The guys-good, men-bad bit is a little funny, maybe? Not earth-shattering. It taps into something in the culture, though. Specifically, to the loophole according to which you’re permitted to be a ban-men feminist and have a male partner, so long as you tell anyone who’ll listen that you’ve found one of the good ones. Where this is meant to leave the women married to less-good ones (are they victims or just bad feminists?) I’m never clear.

***

Human Magic has its moments, in the Baby Cobra mould. Glazer describes a medical exam she had before giving birth as being “fingered” and in a positive sense—something I think I might find unnerving to hear if I were the doctor who’d performed the exam, but it’s a comedy special, maybe this never happened! She recalls the expletives she uttered when in awe of the miracle of having just had her baby. She confesses—in a scandalous tone—that she enjoys performing oral sex. Is the audience meant to be scandalized because sex, or because the sex-haver is a mom, or is it that third thing: that it’s yeah kinda shameful to be into sex with men, if you’re a queer feminist?

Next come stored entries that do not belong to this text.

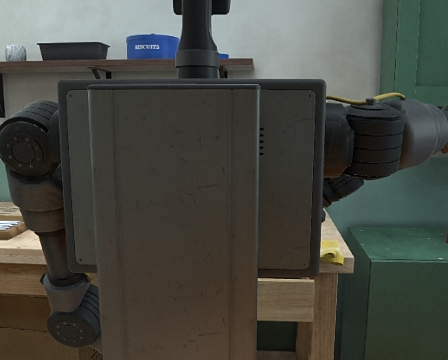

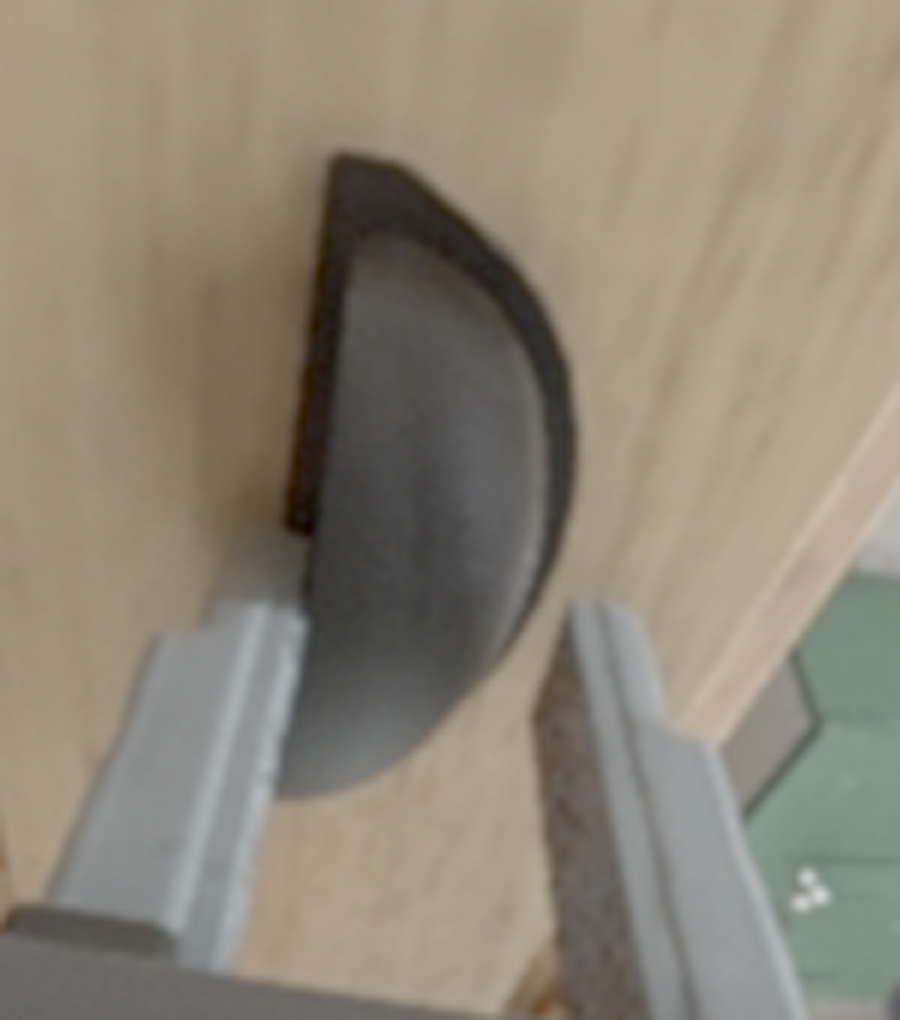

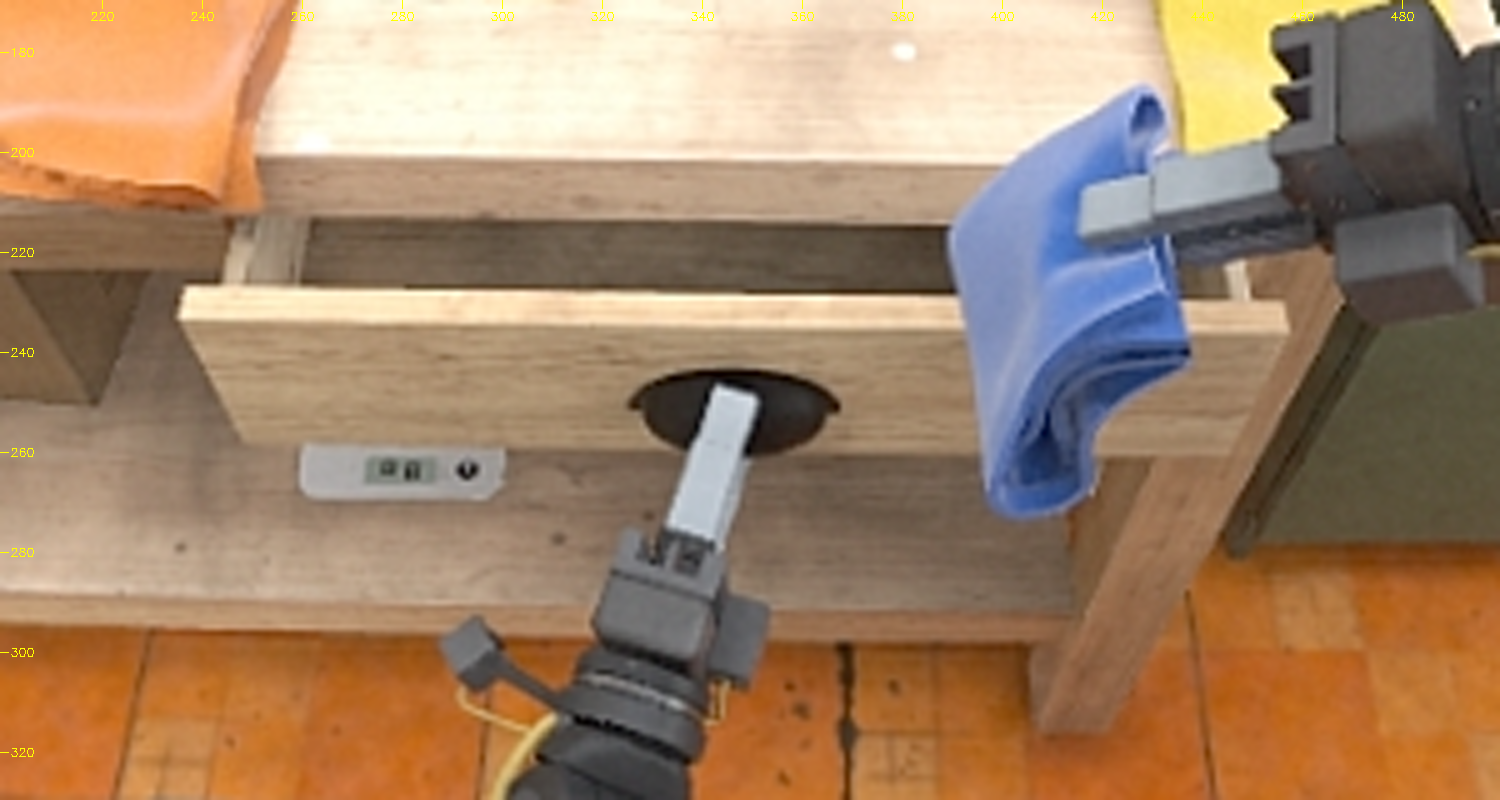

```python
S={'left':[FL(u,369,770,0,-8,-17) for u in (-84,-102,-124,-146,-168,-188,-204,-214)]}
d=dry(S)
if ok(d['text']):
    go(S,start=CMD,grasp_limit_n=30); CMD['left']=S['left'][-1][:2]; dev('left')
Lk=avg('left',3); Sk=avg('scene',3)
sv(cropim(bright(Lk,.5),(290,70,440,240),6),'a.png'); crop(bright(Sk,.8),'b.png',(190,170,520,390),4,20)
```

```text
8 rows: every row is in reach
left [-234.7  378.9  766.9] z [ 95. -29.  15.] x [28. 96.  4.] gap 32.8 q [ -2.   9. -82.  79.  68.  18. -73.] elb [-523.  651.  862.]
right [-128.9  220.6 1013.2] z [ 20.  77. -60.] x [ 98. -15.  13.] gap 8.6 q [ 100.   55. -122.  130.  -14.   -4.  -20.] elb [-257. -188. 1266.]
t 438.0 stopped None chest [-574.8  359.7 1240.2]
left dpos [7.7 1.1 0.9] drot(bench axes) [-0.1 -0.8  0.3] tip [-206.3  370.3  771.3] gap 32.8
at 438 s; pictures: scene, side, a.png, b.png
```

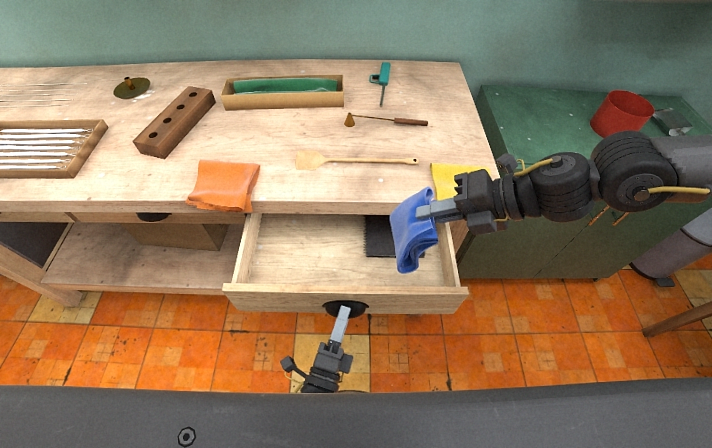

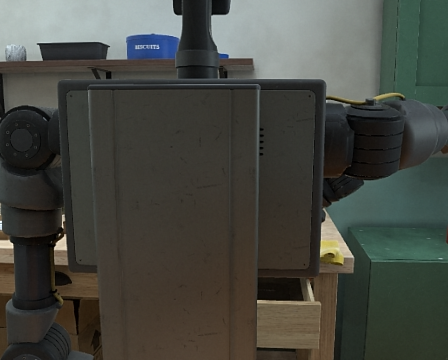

Loving your husband, enjoying sex with him, liking that he can carry heavy items (“I’ll tell you one thing daddies can do: carry shit”) not liking that he can’t be bothered to order his own T-shirts, loving your baby, worrying about your baby eating solids and how that’s going, enjoying cleaning your house (this is, Glazer explains, her Shabbat ritual), these are all things that put Glazer in community with the wide world of basic straight ladies. (I detest cleaning my house, which puts me where on the gender spectrum?) She presents her preferences for ordinary things as shocking revelations—the subtext being, can you believe someone like ME is into this stuff?

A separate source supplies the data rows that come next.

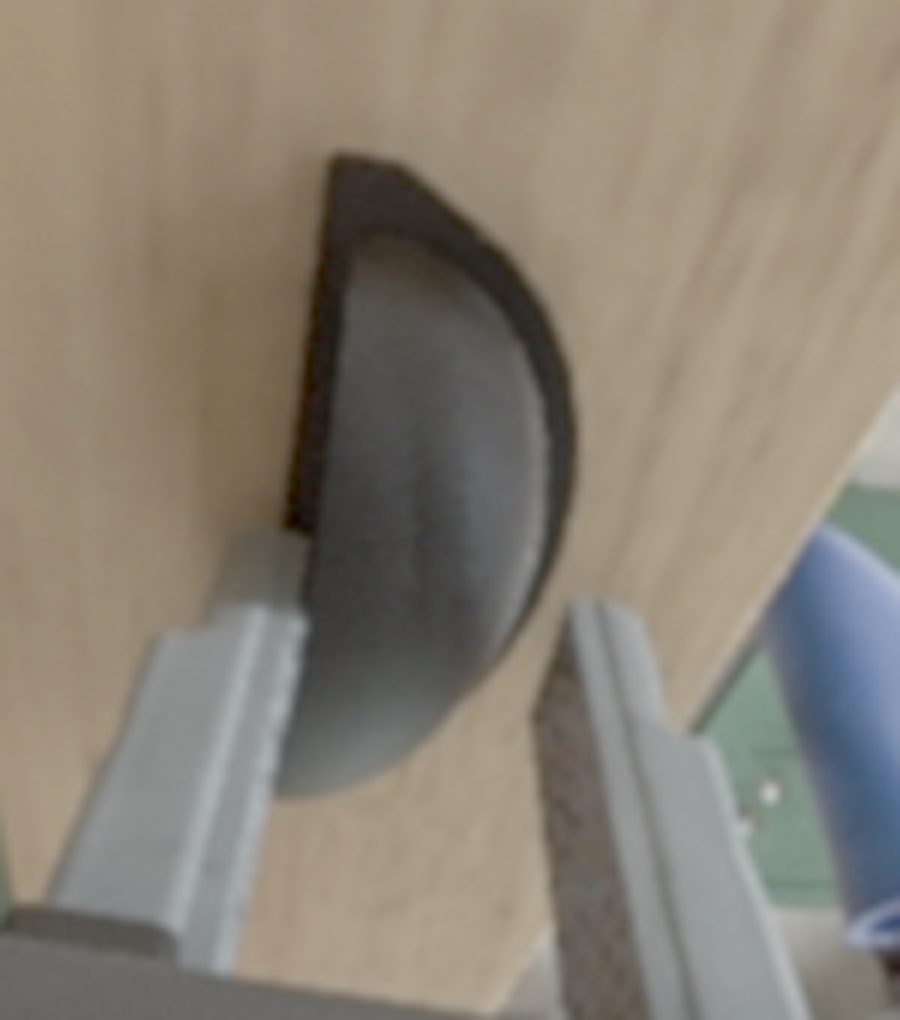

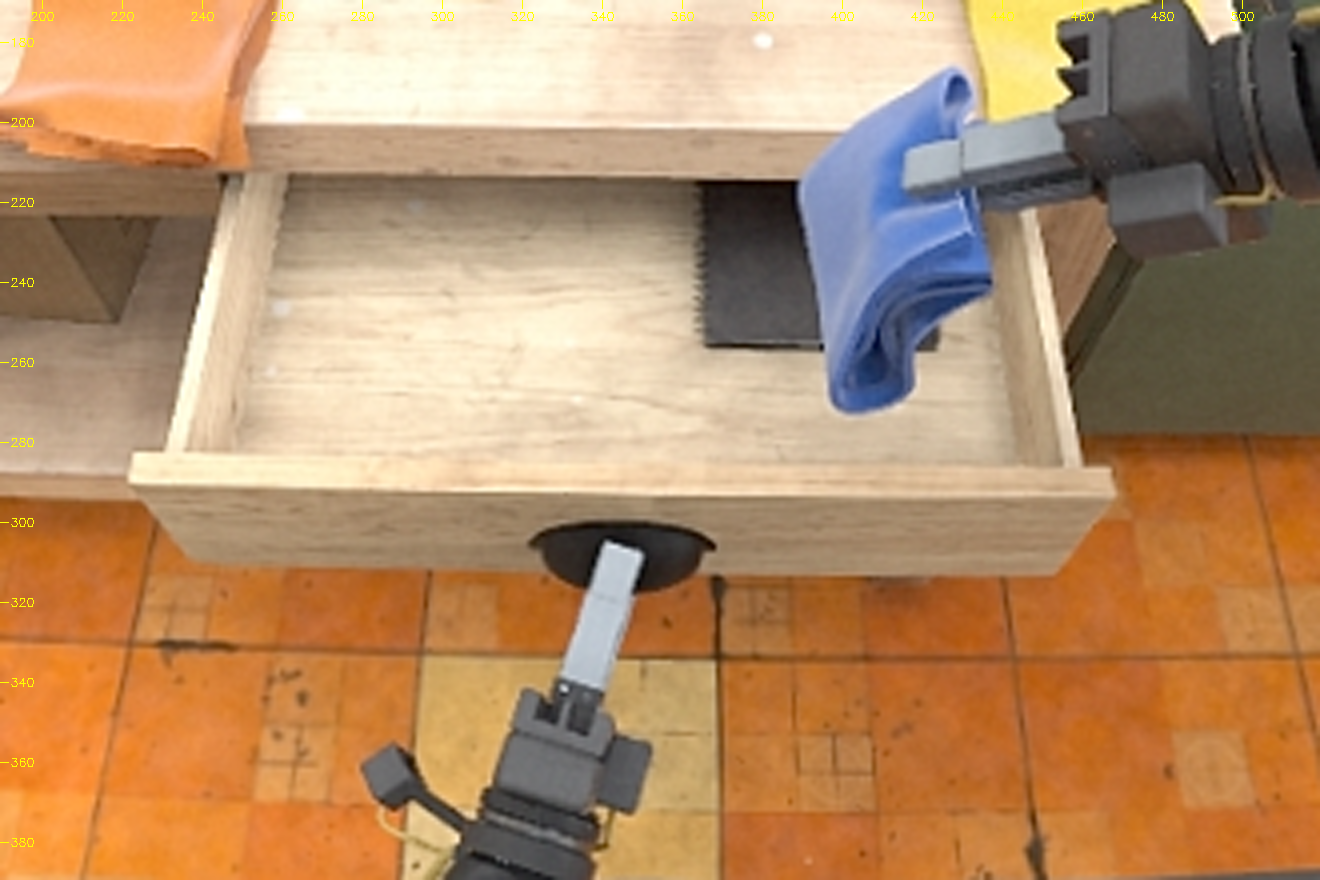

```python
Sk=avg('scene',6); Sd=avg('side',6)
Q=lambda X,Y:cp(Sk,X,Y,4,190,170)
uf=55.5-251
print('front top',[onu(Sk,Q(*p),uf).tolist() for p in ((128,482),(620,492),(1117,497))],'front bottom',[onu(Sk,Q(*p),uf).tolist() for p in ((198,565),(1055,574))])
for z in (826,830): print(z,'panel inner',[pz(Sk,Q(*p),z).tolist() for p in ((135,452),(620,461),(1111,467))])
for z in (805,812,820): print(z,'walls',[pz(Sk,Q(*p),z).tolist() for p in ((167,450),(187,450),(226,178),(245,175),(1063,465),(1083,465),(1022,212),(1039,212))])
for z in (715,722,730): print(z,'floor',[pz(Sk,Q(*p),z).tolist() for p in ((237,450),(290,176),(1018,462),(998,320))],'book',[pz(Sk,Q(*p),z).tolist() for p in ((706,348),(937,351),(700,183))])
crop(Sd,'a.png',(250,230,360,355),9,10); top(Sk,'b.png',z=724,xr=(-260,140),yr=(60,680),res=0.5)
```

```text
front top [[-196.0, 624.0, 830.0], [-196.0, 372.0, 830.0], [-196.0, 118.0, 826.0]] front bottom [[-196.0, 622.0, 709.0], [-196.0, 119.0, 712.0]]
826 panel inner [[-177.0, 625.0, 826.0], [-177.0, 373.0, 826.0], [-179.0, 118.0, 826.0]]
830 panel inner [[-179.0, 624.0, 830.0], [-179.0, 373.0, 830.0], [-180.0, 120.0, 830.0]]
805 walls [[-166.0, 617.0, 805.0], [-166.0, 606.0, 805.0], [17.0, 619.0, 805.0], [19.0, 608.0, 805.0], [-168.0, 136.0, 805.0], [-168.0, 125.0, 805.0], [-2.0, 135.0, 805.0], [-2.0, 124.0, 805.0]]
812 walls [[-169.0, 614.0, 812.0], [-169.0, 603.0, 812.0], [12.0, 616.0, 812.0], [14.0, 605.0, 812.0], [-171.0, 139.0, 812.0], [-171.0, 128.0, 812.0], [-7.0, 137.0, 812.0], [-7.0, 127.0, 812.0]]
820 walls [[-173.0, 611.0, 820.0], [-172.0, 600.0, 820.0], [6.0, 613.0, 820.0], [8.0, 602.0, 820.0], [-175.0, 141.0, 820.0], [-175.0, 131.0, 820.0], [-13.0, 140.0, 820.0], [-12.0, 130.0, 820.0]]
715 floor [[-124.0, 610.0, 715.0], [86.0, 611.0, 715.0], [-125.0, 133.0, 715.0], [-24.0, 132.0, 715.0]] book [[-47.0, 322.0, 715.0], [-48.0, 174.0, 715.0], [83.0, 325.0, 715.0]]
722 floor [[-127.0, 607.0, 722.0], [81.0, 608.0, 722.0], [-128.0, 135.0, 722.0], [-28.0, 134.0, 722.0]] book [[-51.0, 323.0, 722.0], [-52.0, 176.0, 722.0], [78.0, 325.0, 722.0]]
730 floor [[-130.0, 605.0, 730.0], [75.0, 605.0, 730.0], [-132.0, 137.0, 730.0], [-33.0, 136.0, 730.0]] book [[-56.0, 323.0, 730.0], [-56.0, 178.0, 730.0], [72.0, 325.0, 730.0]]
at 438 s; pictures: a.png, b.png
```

The more I think of it, the stranger it all seems. Annoying, but also kind of brilliant? There’s a part about how the first time she had fully unprotected intercourse was when trying for a baby. She describes this entirely banal fact of how one plans a pregnancy in extremely funny terms that sound both erotic and sordid.

What Glazer does—and what puts her in the spirit of Ali Wong—is remind that getting older, moving through the various life stages, does not magically remove women’s humanness. (Human Magic the title refers to reproduction, but could as easily refer to what’s imagined happens to women when no longer 22 and carefree.) Human Magic reminds that mothers are also women, that women are also people. Not just as in, people deserving of human rights, but people whose minds go to places that our culture ascribes to teenage boys.

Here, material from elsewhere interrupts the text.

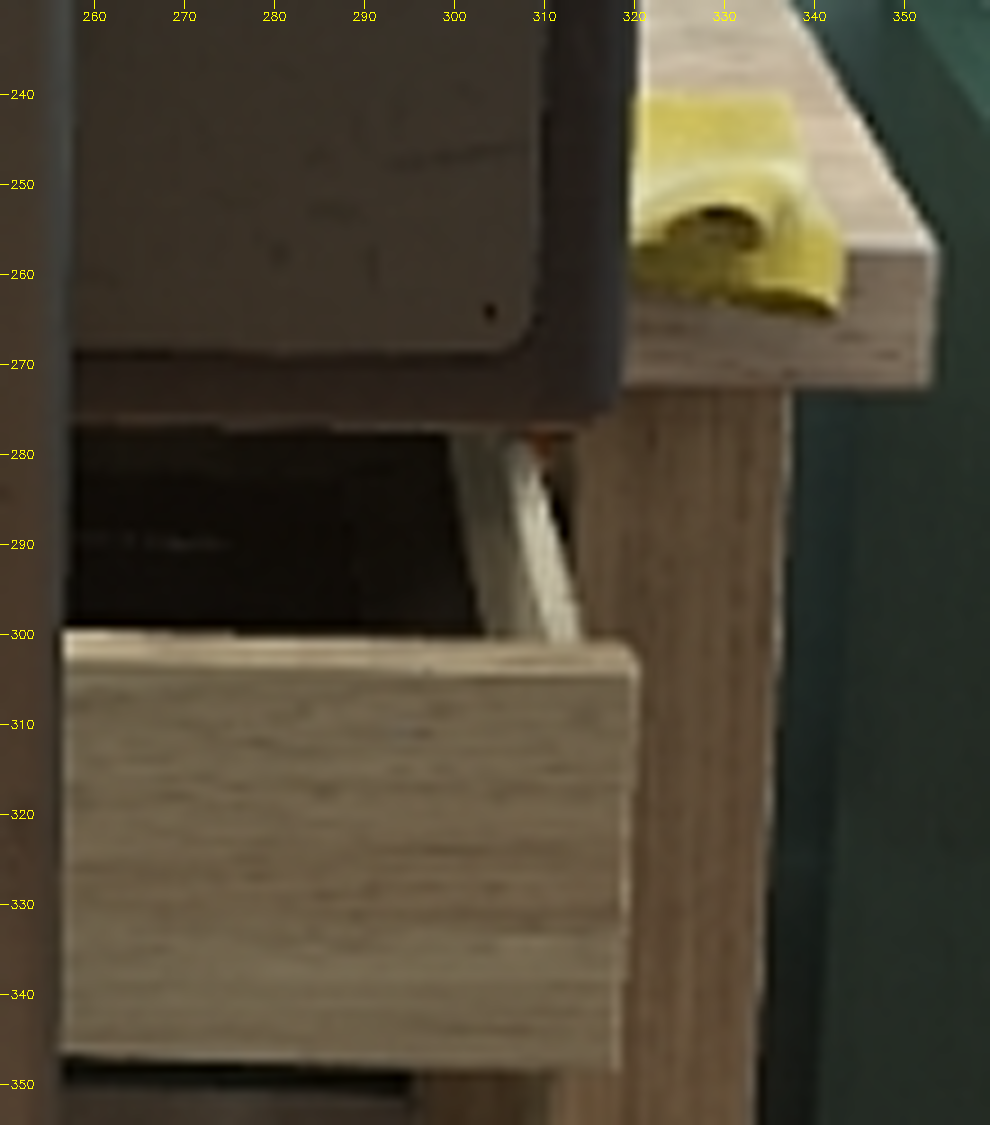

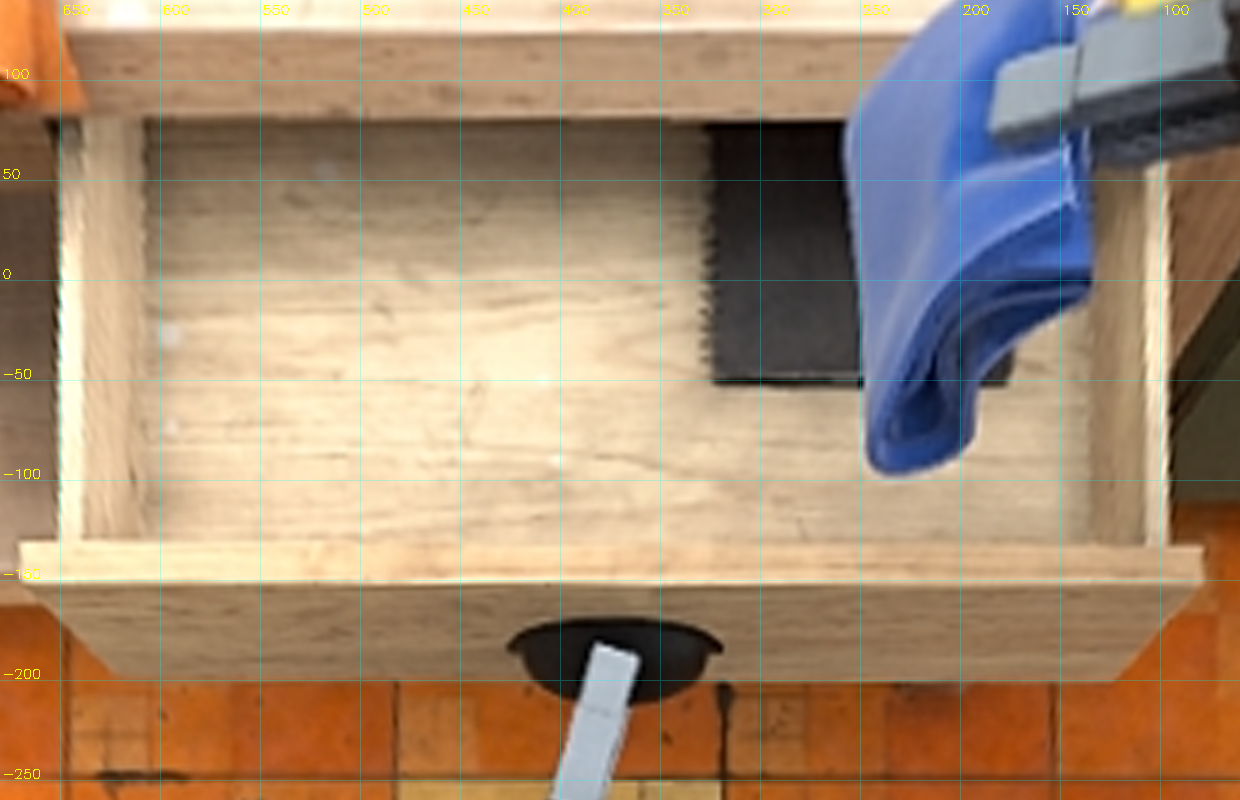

The breakthrough of Broad City was showing that what’s thought of as teenage-boy-ness exists in young women as well. Human Magic extends the privilege to slightly older women. In a way.

***

Is the special not that funny because it’s too sanctimonious? After all, Glazer is an outspoken progressive, Broad City had a Hillary Clinton cameo in 2016 (whole lot of good that did, but I digress), and is a supporter of the Palestinian cause.  

But we are not in the realm of humourless scolding a la Hannah Gadsby’s 2018 anti-comedy comedy special, Nanette. Glazer’s comic timing is still there, her exaggerated expressions, and if some of her qualities that were charming on Broad City now inspire a bit of, you do realize you’re borderline middle-aged now yes?, like when she refers to her toddler as “dawg,” it is clear she does in fact realize this, and is in on the joke.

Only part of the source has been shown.